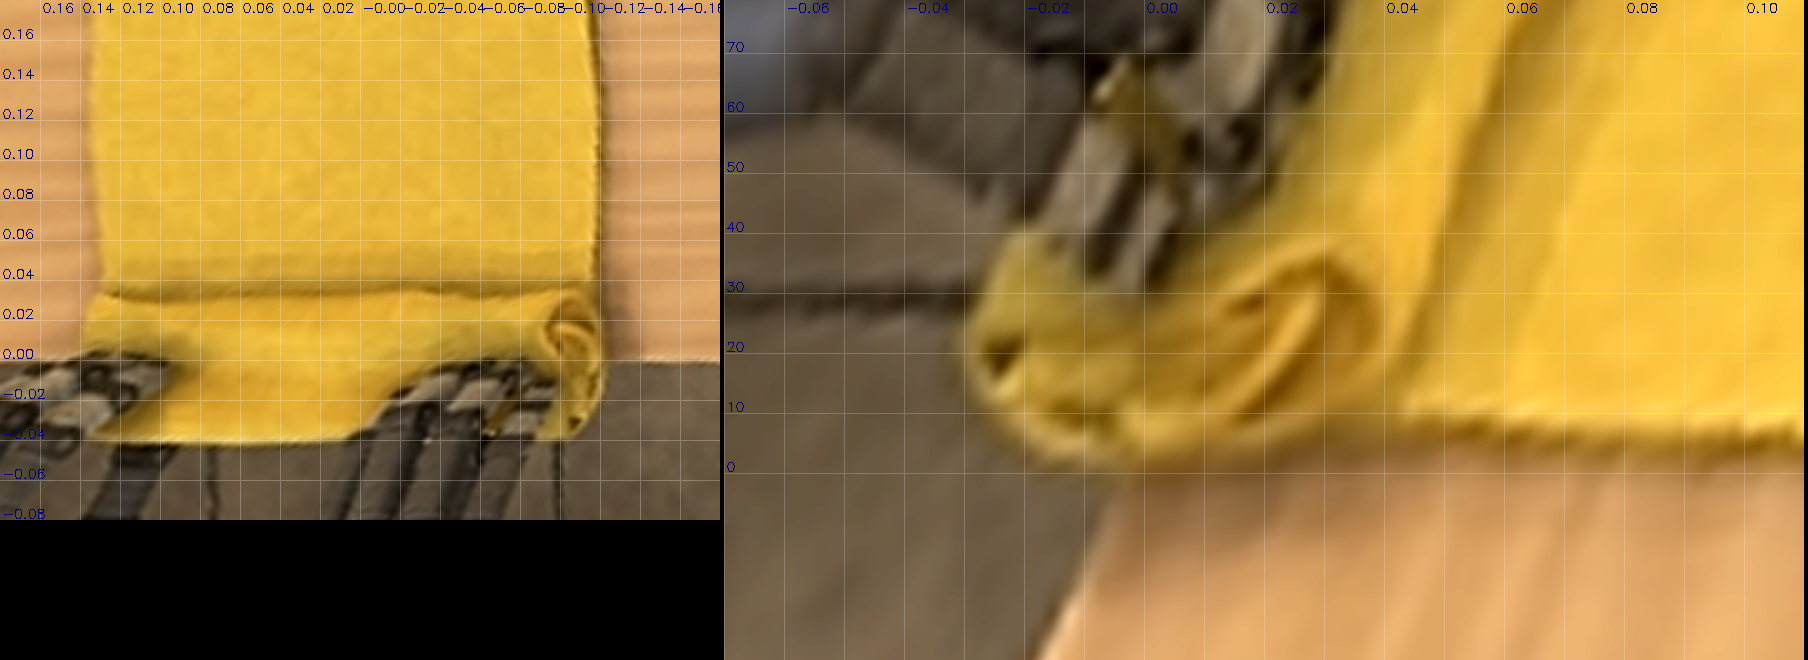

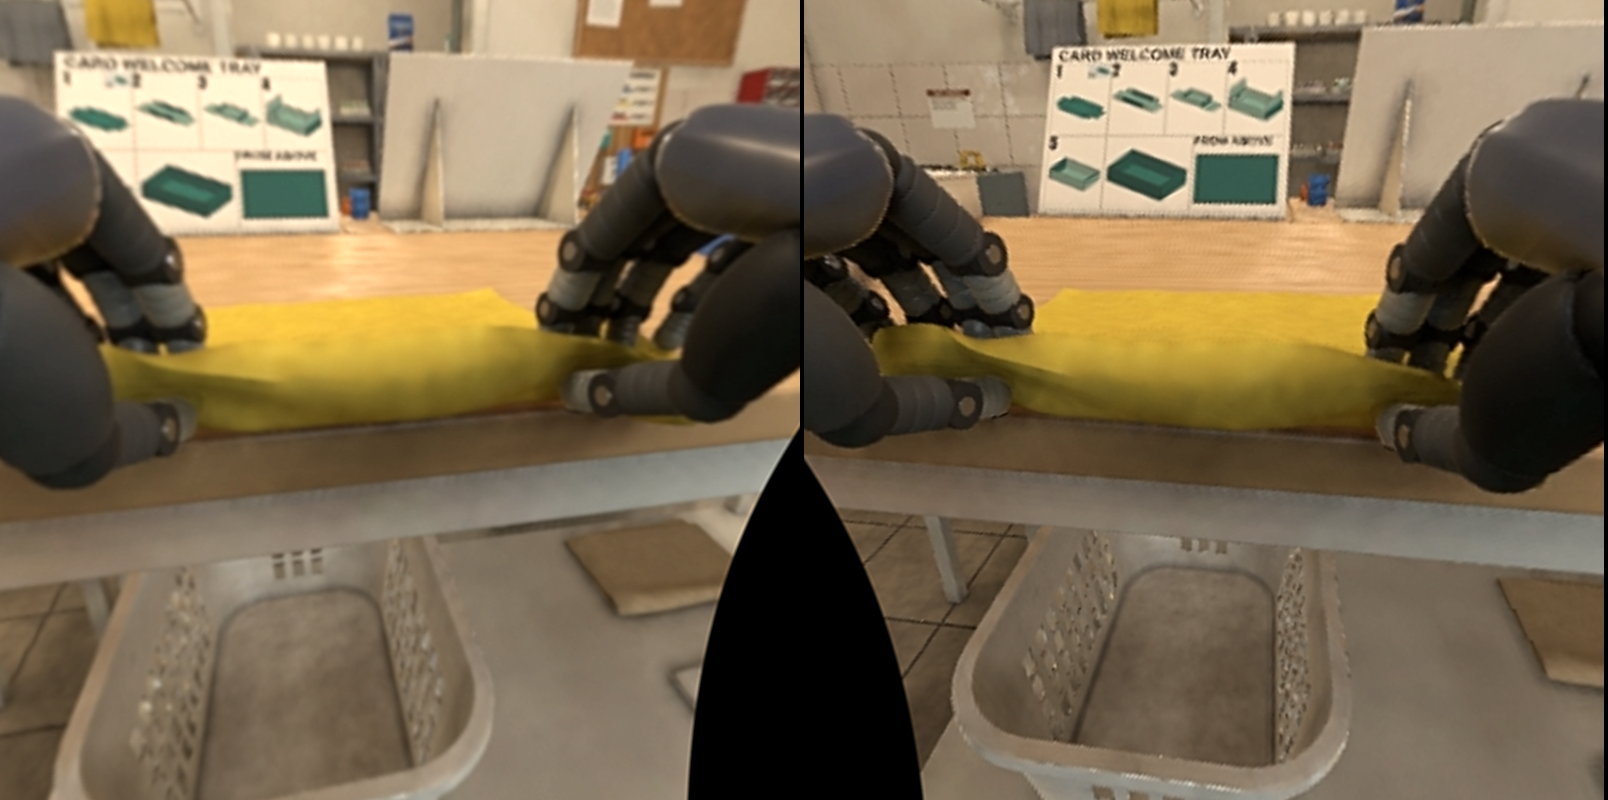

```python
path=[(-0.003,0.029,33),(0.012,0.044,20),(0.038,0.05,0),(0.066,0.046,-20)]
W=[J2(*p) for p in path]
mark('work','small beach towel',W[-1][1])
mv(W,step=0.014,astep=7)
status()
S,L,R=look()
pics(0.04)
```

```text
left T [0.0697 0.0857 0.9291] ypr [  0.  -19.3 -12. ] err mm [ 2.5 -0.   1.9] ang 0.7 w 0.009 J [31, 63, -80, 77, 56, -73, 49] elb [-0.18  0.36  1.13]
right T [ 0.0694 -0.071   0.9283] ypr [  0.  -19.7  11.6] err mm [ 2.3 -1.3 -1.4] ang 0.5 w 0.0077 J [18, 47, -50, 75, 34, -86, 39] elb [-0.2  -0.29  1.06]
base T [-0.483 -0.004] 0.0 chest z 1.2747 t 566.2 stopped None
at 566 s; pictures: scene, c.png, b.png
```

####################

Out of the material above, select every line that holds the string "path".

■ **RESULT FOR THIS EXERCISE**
path=[(-0.003,0.029,33),(0.012,0.044,20),(0.038,0.05,0),(0.066,0.046,-20)]
W=[J2(*p) for p in path]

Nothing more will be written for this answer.